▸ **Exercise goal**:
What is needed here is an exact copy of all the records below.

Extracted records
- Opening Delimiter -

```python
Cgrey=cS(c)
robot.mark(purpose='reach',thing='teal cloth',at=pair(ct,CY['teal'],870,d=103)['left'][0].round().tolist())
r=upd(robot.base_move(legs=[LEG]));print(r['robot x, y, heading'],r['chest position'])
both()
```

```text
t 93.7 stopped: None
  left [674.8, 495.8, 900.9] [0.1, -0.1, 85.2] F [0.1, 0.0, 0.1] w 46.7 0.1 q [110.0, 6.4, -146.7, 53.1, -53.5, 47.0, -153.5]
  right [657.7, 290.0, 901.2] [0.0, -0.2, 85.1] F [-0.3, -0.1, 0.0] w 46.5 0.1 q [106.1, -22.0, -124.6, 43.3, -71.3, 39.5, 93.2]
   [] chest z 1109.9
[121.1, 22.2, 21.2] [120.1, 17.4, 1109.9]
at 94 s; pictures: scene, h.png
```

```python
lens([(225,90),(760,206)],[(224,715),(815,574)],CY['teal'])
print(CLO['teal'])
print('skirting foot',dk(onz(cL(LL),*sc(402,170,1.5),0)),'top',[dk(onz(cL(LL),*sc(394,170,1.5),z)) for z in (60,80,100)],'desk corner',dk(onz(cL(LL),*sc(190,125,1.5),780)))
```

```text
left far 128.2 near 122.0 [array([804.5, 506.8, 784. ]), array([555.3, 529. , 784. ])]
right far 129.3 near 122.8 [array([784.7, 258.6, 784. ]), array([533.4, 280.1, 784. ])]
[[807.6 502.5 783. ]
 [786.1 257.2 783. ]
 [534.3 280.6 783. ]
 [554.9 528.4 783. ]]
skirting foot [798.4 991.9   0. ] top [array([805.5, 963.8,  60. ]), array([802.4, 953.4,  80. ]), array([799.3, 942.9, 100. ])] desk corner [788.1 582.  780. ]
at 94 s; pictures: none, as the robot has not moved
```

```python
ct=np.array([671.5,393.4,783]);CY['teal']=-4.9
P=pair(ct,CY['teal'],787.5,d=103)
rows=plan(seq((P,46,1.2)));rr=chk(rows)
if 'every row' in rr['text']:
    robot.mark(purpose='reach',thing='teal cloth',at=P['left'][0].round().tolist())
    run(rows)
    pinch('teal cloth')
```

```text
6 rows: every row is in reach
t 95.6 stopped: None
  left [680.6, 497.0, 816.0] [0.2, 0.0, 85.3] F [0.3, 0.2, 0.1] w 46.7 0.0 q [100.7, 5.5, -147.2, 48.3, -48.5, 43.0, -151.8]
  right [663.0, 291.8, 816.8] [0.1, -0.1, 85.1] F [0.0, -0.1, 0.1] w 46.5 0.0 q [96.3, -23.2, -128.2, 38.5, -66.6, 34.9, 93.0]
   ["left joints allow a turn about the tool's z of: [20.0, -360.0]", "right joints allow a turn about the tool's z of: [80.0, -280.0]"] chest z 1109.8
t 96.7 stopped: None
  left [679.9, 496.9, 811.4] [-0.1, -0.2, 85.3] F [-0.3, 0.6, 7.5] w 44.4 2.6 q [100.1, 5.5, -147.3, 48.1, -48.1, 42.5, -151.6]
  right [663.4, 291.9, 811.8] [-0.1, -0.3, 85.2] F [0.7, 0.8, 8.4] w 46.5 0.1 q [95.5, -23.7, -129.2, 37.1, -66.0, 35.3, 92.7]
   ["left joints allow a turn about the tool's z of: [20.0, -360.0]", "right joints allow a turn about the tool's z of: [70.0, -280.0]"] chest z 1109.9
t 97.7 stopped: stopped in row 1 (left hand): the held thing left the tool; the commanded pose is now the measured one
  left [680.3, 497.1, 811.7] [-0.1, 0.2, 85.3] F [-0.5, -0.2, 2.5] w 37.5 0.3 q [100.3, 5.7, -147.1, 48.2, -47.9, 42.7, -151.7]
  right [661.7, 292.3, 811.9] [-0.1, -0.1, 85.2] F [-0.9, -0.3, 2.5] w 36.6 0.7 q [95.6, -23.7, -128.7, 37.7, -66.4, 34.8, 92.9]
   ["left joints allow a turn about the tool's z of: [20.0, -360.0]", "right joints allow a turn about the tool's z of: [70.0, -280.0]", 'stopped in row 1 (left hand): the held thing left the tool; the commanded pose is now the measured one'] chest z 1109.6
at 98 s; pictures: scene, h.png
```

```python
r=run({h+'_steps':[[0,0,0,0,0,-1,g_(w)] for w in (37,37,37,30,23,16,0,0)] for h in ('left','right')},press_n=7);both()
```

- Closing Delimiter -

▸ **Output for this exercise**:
```python
Cgrey=cS(c)
robot.mark(purpose='reach',thing='teal cloth',at=pair(ct,CY['teal'],870,d=103)['left'][0].round().tolist())
r=upd(robot.base_move(legs=[LEG]));print(r['robot x, y, heading'],r['chest position'])
both()
```

```text
t 93.7 stopped: None
  left [674.8, 495.8, 900.9] [0.1, -0.1, 85.2] F [0.1, 0.0, 0.1] w 46.7 0.1 q [110.0, 6.4, -146.7, 53.1, -53.5, 47.0, -153.5]
  right [657.7, 290.0, 901.2] [0.0, -0.2, 85.1] F [-0.3, -0.1, 0.0] w 46.5 0.1 q [106.1, -22.0, -124.6, 43.3, -71.3, 39.5, 93.2]
   [] chest z 1109.9
[121.1, 22.2, 21.2] [120.1, 17.4, 1109.9]
at 94 s; pictures: scene, h.png
```

```python
lens([(225,90),(760,206)],[(224,715),(815,574)],CY['teal'])
print(CLO['teal'])
print('skirting foot',dk(onz(cL(LL),*sc(402,170,1.5),0)),'top',[dk(onz(cL(LL),*sc(394,170,1.5),z)) for z in (60,80,100)],'desk corner',dk(onz(cL(LL),*sc(190,125,1.5),780)))
```

```text
left far 128.2 near 122.0 [array([804.5, 506.8, 784. ]), array([555.3, 529. , 784. ])]
right far 129.3 near 122.8 [array([784.7, 258.6, 784. ]), array([533.4, 280.1, 784. ])]
[[807.6 502.5 783. ]
 [786.1 257.2 783. ]
 [534.3 280.6 783. ]
 [554.9 528.4 783. ]]
skirting foot [798.4 991.9   0. ] top [array([805.5, 963.8,  60. ]), array([802.4, 953.4,  80. ]), array([799.3, 942.9, 100. ])] desk corner [788.1 582.  780. ]
at 94 s; pictures: none, as the robot has not moved
```

```python
ct=np.array([671.5,393.4,783]);CY['teal']=-4.9
P=pair(ct,CY['teal'],787.5,d=103)
rows=plan(seq((P,46,1.2)));rr=chk(rows)
if 'every row' in rr['text']:
    robot.mark(purpose='reach',thing='teal cloth',at=P['left'][0].round().tolist())
    run(rows)
    pinch('teal cloth')
```

```text
6 rows: every row is in reach
t 95.6 stopped: None
  left [680.6, 497.0, 816.0] [0.2, 0.0, 85.3] F [0.3, 0.2, 0.1] w 46.7 0.0 q [100.7, 5.5, -147.2, 48.3, -48.5, 43.0, -151.8]
  right [663.0, 291.8, 816.8] [0.1, -0.1, 85.1] F [0.0, -0.1, 0.1] w 46.5 0.0 q [96.3, -23.2, -128.2, 38.5, -66.6, 34.9, 93.0]
   ["left joints allow a turn about the tool's z of: [20.0, -360.0]", "right joints allow a turn about the tool's z of: [80.0, -280.0]"] chest z 1109.8
t 96.7 stopped: None
  left [679.9, 496.9, 811.4] [-0.1, -0.2, 85.3] F [-0.3, 0.6, 7.5] w 44.4 2.6 q [100.1, 5.5, -147.3, 48.1, -48.1, 42.5, -151.6]
  right [663.4, 291.9, 811.8] [-0.1, -0.3, 85.2] F [0.7, 0.8, 8.4] w 46.5 0.1 q [95.5, -23.7, -129.2, 37.1, -66.0, 35.3, 92.7]
   ["left joints allow a turn about the tool's z of: [20.0, -360.0]", "right joints allow a turn about the tool's z of: [70.0, -280.0]"] chest z 1109.9
t 97.7 stopped: stopped in row 1 (left hand): the held thing left the tool; the commanded pose is now the measured one
  left [680.3, 497.1, 811.7] [-0.1, 0.2, 85.3] F [-0.5, -0.2, 2.5] w 37.5 0.3 q [100.3, 5.7, -147.1, 48.2, -47.9, 42.7, -151.7]
  right [661.7, 292.3, 811.9] [-0.1, -0.1, 85.2] F [-0.9, -0.3, 2.5] w 36.6 0.7 q [95.6, -23.7, -128.7, 37.7, -66.4, 34.8, 92.9]
   ["left joints allow a turn about the tool's z of: [20.0, -360.0]", "right joints allow a turn about the tool's z of: [70.0, -280.0]", 'stopped in row 1 (left hand): the held thing left the tool; the commanded pose is now the measured one'] chest z 1109.6
at 98 s; pictures: scene, h.png
```

```python
r=run({h+'_steps':[[0,0,0,0,0,-1,g_(w)] for w in (37,37,37,30,23,16,0,0)] for h in ('left','right')},press_n=7);both()
```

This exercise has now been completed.